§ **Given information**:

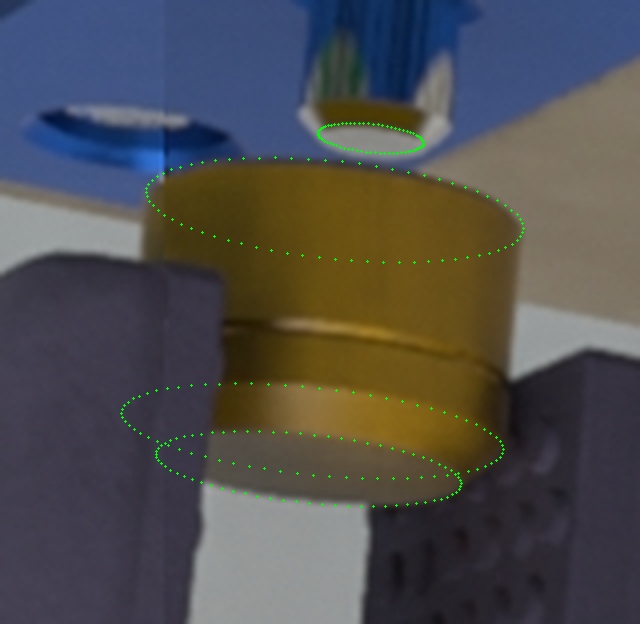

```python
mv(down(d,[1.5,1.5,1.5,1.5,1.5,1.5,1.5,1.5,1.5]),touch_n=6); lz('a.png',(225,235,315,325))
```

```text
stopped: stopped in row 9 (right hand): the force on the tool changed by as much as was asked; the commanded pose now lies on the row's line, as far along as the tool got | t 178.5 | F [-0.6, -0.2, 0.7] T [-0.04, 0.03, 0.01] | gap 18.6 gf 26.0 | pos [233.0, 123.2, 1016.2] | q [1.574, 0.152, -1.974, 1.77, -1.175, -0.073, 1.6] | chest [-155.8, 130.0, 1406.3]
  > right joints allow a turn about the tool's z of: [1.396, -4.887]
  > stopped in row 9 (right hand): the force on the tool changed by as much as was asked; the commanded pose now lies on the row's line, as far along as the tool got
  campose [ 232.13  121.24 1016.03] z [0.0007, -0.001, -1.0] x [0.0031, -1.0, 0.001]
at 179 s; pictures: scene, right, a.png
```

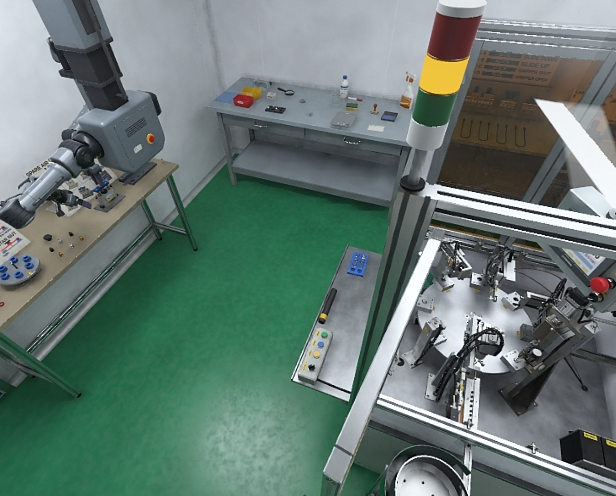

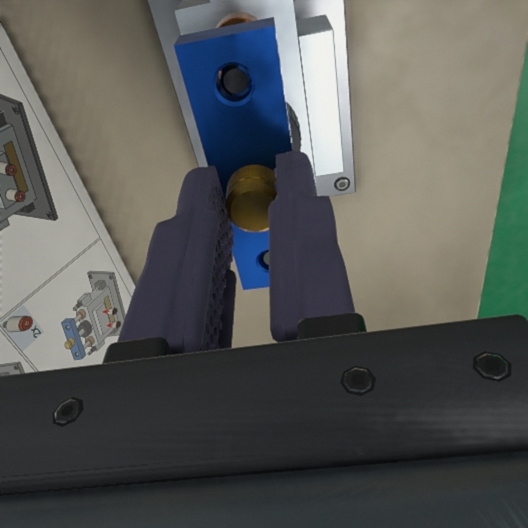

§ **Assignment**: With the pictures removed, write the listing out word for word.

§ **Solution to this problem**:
```python
mv(down(d,[1.5,1.5,1.5,1.5,1.5,1.5,1.5,1.5,1.5]),touch_n=6); lz('a.png',(225,235,315,325))
```

```text
stopped: stopped in row 9 (right hand): the force on the tool changed by as much as was asked; the commanded pose now lies on the row's line, as far along as the tool got | t 178.5 | F [-0.6, -0.2, 0.7] T [-0.04, 0.03, 0.01] | gap 18.6 gf 26.0 | pos [233.0, 123.2, 1016.2] | q [1.574, 0.152, -1.974, 1.77, -1.175, -0.073, 1.6] | chest [-155.8, 130.0, 1406.3]
  > right joints allow a turn about the tool's z of: [1.396, -4.887]
  > stopped in row 9 (right hand): the force on the tool changed by as much as was asked; the commanded pose now lies on the row's line, as far along as the tool got
  campose [ 232.13  121.24 1016.03] z [0.0007, -0.001, -1.0] x [0.0031, -1.0, 0.001]
at 179 s; pictures: scene, right, a.png
```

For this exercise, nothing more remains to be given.